Pakistan is one of only two countries in the world, along with Afghanistan, where polio has not yet been eradicated.

“There is only one way to eliminate this disease, and the entire world has adopted it: every child under the age of five must be given two drops of the polio vaccine,” Sindh Chief Minister Murad Ali Shah said while inaugurating the campaign in Karachi.

“There is no other way.”

Shah said it was “quite embarrassing” that polio continued to persist in Pakistan, noting that around 30 children had been infected so far this year, including nine cases in Sindh province.

He added that many Muslim-majority countries had successfully eliminated polio by ensuring universal vaccination of children.

To ensure the safety of vaccination teams, authorities have deployed around 21,000 security personnel nationwide, including about 1,000 women, to accompany frontline polio workers during the campaign, Shah said.

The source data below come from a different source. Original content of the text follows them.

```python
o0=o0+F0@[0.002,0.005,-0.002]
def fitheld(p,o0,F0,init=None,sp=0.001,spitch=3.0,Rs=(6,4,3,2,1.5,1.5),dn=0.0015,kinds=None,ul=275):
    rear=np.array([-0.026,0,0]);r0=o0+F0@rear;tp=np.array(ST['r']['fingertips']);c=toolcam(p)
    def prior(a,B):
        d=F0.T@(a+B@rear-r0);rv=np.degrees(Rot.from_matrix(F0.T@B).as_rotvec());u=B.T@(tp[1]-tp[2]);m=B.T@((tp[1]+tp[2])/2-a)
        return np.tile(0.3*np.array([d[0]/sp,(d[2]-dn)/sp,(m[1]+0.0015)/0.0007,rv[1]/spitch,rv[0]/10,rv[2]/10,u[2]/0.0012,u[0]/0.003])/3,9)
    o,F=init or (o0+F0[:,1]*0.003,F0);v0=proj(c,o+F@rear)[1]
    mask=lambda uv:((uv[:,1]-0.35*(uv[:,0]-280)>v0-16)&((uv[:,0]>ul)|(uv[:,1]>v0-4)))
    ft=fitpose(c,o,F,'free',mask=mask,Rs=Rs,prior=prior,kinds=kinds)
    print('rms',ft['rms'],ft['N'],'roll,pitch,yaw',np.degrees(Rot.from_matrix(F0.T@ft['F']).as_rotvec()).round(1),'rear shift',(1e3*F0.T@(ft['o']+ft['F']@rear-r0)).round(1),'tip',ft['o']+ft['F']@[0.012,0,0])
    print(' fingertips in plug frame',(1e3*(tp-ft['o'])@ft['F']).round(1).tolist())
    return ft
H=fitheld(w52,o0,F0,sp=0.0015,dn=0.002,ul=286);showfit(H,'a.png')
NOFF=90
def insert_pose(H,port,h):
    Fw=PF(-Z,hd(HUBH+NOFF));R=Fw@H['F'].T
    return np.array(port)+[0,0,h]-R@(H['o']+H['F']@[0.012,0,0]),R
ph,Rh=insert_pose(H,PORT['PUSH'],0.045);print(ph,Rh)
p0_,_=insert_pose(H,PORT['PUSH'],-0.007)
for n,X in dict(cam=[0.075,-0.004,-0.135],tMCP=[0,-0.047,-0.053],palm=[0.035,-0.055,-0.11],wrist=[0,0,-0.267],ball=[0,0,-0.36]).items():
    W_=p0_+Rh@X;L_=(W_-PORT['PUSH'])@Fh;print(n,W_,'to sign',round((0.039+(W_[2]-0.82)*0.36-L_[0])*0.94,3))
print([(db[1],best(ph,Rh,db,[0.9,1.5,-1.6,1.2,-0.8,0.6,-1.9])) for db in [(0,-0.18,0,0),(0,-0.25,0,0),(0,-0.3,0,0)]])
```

According to the NEOC, more than 23 million children will be vaccinated in Punjab, over 10.6 million in Sindh, about 7.2 million in Khyber Pakhtunkhwa and more than 2.6 million in Balochistan.

The campaign also targets around 460,000 children in Islamabad, 228,000 in Gilgit-Baltistan and more than 760,000 in Azad Jammu and Kashmir.

Health authorities have urged parents to cooperate with vaccination teams, open their doors to polio workers and ensure that all children under five receive two drops of the vaccine, while also completing routine immunization schedules for infants up to 15 months old.

Pakistan has struggled for decades to eradicate polio due to misinformation, vaccine hesitancy and security challenges, despite repeated nationwide immunization drives.